Cubans stranded in Mexico after US 'slams door shut'
- Published
President Barack Obama's decision to end a long-standing policy granting temporary residency rights to Cubans arriving in the US without a visa has left many would-be migrants stranded. BBC Mundo's Valeria Perasso has been speaking to one Cuban father and daughter waiting in Mexico and now facing an uncertain future.
Jose Enrique Manresa and his daughter Arianne were hoping finally to reach the US this week after a 48-day journey from their home in Cuba through South and Central America.
"We've lost everything." says Mr Manresa. "We risked everything on our journey and if we don't have the right to live in the US after all that, then there's no hope for us."
For 20 years Cubans have benefited from a policy introduced in the US by presidential decree which gave them the right to enter the country without a visa and remain for one year in order to apply for legal residence.
Since the rapprochement between Washington and Havana began in 2015, Cubans have been bracing themselves for the policy to be cancelled and the past two years have seen a sharp rise in the numbers of people seeking to move to the US while they still can.
But no-one was anticipating this week's sudden announcement.
Mr Manresa and his daughter were in a shelter in Tapachula, south-east Mexico, when they heard the news.
"We are so sad," said Mr Manresa, one of 20 Cubans living in the shelter.
"We are all calling our families in Cuba, we are desperate. I had to sell everything."
Mr Manresa's story is typical for his generation.
He has a degree in finance and economics and has worked for the Cuban state since the age of 22.
After 25 years, his salary as a manager overseeing five shops for a soft drinks company was the equivalent of just $20 (£16.40) a month.
Seeing no prospect of life improving he decided to take his chances and try to make it to the US to start a new life with his daughter.
It was a long, risky and expensive journey.
"I sold everything: my house, my appliances," he explains. "I got into a lot of debt as well to gather the $10,000 I needed to pay for the journey."
Mr Manresa's first destination was British Guyana where he paid the bulk of his money to traffickers who then took him on a complicated journey via Brazil, Venezuela, Colombia, Panama, Costa Rica, Nicaragua and Guatemala before finally reaching Mexico.
At the start of their journey he and his daughter were part of a group of 150 Cubans, but by the time they finally made it to the Mexican border there were just 20 people left.

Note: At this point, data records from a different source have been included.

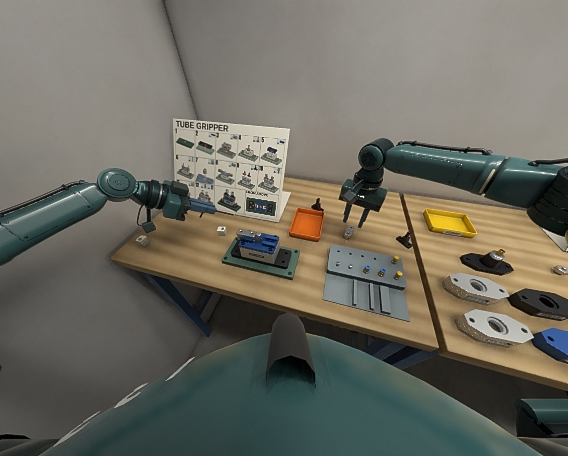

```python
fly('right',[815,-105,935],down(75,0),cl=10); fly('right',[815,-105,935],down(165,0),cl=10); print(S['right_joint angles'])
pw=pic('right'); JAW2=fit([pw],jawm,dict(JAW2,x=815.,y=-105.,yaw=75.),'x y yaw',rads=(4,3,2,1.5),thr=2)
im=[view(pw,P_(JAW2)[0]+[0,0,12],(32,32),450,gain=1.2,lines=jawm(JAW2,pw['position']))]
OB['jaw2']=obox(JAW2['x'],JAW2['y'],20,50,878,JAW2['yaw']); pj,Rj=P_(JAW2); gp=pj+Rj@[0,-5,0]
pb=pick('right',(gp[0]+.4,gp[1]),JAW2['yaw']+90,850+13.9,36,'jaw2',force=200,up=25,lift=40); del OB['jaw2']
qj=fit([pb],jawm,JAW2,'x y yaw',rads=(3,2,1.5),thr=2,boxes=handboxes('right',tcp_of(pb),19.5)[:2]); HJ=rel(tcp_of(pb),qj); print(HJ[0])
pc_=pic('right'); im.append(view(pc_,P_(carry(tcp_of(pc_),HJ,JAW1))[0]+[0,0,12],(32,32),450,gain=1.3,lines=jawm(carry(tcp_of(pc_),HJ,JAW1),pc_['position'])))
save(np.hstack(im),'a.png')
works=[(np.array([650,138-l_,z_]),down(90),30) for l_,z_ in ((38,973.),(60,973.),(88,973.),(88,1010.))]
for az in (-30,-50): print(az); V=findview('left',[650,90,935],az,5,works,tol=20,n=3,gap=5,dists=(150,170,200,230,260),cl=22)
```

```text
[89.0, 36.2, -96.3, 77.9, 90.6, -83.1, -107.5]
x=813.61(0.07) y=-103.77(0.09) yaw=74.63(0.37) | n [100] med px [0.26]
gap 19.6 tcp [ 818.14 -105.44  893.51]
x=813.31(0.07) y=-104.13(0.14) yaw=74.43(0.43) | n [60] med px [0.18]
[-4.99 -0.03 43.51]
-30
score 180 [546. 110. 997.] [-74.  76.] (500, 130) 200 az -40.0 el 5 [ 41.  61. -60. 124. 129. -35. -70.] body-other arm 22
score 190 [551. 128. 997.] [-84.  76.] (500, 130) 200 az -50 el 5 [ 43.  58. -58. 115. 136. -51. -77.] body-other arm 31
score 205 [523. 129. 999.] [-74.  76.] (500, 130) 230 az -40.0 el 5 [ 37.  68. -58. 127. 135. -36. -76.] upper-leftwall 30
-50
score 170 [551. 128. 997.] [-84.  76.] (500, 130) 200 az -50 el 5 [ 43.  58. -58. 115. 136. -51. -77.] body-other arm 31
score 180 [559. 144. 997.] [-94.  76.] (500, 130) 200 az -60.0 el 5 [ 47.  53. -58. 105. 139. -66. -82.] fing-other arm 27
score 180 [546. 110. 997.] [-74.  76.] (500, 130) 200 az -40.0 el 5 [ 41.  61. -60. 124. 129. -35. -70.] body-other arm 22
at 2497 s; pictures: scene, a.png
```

Some had been detained by local police and others got lost along the way.
'Retaliation'
For many Cubans, the journey to the US now takes months, rather than the few weeks most anticipate.
Recently many South and Central American countries have implemented tighter rules for crossing their borders in order to deal with growing numbers of Cubans trying to make it to the US before the door finally closes.
Statistics from the US Customs and Border Protection Office showed that more than 45,000 Cubans entered the US in 2016, up from 25,000 in 2014.
Cubans in the United States
There were more than two million people of Cuban ancestry living in the United States in 2013, about 68% of whom lived in Florida
The number of Cubans entering the US has increased significantly since President Obama began his rapprochement with the island's government. In the 2014 fiscal year, 24,278 Cubans arrived in the US. Nearly double that number - 43,159 - arrived in 2015, and more than that arrived last year
Public opinion polls suggest that recent arrivals and Cuban-Americans born in the US are more supportive of warming US-Cuba relations than those who arrived before 1980
Sources: Pew Research Center; Cuban Research Institute
Most of these people are coming in through Mexico.
When Jose Enrique Manresa arrived in southern Mexico at the start of the week he discovered there were already 600 Cubans in the queue ahead of him waiting for an immigration permit to enter the US.
News that he may have arrived just too late has plunged him into despair.
"Obama, because he's leaving, suddenly takes the idea of repealing a law that has been going on for many years and has favoured many Cubans," he told the BBC.
Some Cuban migrants now even wonder if the decision could be "a reprisal" because so many Cuban Americans voted for Donald Trump, he added.
Mr Manresa and his daughter are now facing possible deportation to a detention centre in Cuba, and say all they have left is "a change of clothes and a pair of shoes".
"We do not know anything," he says. "We do not know what we are going to do."